動物である人間には動く仕組みが体に備わっており、その機能を使うことが体にとって自然な状態です。実際、運動をよく行っている人は、心臓病、高血圧、糖尿病、肥満、骨粗しょう症、がんなどにかかる割合が低く、また、うつや不安の症状を和らげ、生活の質の改善にも効果をもたらすことが認められています。そのため、近年では日頃の運動不足を自覚して、スポーツやジム通いをしている人が増えました。
ただし、心身の健康に良いのは、あくまで〝適度な〟運動です。厚生労働省は適度な運動の基準を、「1回30分以上、週2回以上、息が少し弾む程度」とし、WHOでは「中強度の有酸素運動を週に150~300分、もしくは高強度の有酸素運動を75~150分、また週に2日以上の筋力向上活動」などを推奨しています。しかし、基本の体力には個人差があるので、自分に合った強度=適度といえます。
ところが、体力を過信して適度を超えてしまう場合が少なくありません。それが続くと、関節障害や腰痛、転倒による骨折などが起こりやすくなります。人によっては血圧上昇を招いたり、運動強度が強すぎてストレスとなり、メンタル不調を起こしたりするケースもあります。健康のために始めたのに、体を壊しては本末転倒です。
適度を超えないコツは、自分の体とよく会話することです。疲れているときやちょっと億劫(おっくう)に感じるときは休むなど、いつもより運動量を減らすことが肝心です。また、運動前に血圧測定をし、準備運動で体の状態を確認するよう習慣づけると良いでしょう。

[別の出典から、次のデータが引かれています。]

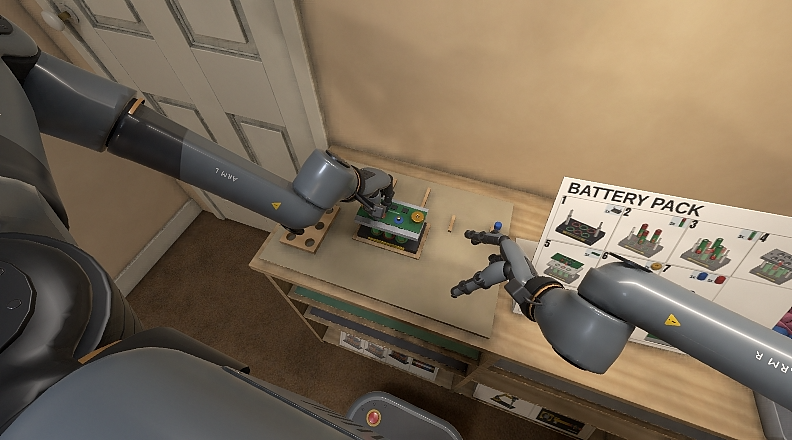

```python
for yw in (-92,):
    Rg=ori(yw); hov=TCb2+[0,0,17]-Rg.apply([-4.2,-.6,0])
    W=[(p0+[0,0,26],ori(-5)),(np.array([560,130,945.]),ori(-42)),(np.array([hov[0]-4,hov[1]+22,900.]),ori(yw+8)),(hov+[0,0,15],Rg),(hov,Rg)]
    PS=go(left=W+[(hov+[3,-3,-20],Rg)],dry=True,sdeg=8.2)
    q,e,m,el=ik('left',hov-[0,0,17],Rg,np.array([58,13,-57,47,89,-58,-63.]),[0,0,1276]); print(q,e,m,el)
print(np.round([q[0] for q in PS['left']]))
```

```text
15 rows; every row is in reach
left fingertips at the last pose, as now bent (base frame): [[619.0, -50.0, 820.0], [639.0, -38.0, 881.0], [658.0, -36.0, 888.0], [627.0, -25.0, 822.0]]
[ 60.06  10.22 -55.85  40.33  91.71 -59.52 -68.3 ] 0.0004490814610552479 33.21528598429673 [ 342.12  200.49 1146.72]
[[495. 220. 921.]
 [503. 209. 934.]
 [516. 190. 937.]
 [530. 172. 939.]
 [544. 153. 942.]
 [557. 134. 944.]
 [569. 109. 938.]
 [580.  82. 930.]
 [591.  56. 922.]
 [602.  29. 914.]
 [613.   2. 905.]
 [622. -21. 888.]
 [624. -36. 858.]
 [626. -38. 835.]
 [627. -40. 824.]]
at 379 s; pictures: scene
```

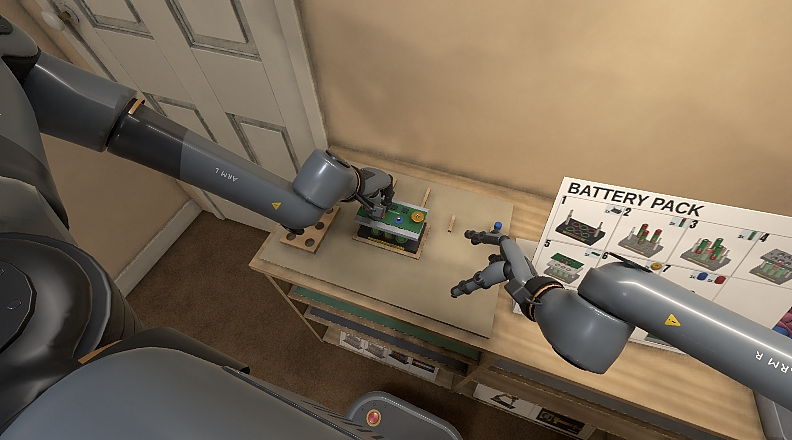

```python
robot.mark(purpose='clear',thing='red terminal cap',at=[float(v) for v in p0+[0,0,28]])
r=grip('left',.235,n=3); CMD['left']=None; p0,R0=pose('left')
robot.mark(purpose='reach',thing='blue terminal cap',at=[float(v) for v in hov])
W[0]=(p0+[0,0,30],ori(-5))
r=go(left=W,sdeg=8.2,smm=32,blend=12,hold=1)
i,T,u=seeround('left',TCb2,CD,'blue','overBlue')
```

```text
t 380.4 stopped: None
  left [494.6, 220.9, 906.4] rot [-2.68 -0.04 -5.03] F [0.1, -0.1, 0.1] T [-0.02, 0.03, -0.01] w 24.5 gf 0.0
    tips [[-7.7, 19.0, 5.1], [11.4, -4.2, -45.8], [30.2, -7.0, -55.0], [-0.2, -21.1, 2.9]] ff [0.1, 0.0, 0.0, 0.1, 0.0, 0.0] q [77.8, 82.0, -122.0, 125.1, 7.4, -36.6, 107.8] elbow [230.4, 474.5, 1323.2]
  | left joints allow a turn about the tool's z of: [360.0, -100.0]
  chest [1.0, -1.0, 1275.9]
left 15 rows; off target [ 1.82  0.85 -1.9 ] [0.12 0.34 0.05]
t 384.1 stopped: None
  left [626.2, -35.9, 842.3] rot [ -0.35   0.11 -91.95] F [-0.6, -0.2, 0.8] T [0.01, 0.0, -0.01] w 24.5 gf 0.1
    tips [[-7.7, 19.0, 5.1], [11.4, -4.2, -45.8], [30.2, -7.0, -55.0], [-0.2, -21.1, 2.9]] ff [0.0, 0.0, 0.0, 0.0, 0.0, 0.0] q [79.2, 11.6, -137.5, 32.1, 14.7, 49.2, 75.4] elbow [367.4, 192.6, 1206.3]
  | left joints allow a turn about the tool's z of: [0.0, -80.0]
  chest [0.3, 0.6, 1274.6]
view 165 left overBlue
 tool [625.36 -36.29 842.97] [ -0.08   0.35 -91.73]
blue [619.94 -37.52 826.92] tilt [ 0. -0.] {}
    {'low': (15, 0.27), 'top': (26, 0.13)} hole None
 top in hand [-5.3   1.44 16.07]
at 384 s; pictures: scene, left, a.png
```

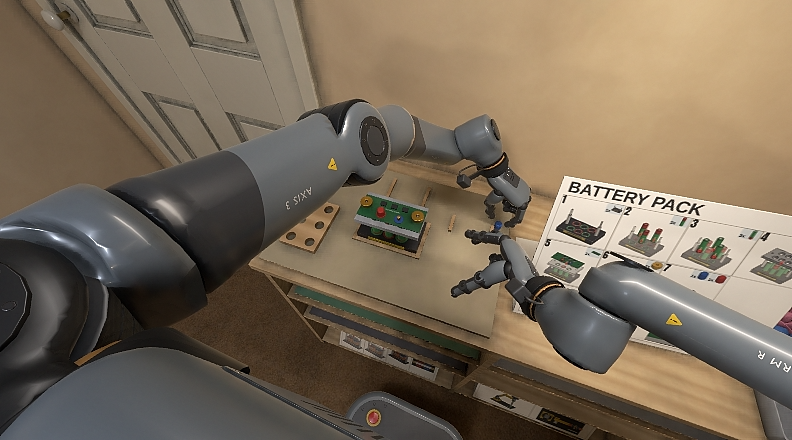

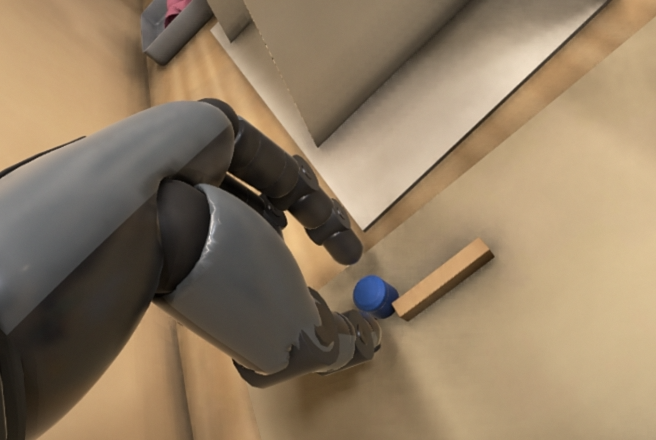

趣味やライフワークとしてサッカーやテニス、マラソンなど運動負荷の高いスポーツを行っている場合は、体力や技量に合ったチームやパートナーを選ぶことが大事です。入念に準備運動を行うのはもちろん、日常的に筋力強化やストレッチなどを行って体のコンディションを維持する努力も必要です。
運動を健康につなげるには、今の自分に合っていることが何より大切です。つらさや痛みを感じず、楽しんで行えているかを常に意識しながら、無理のない継続を目指しましょう。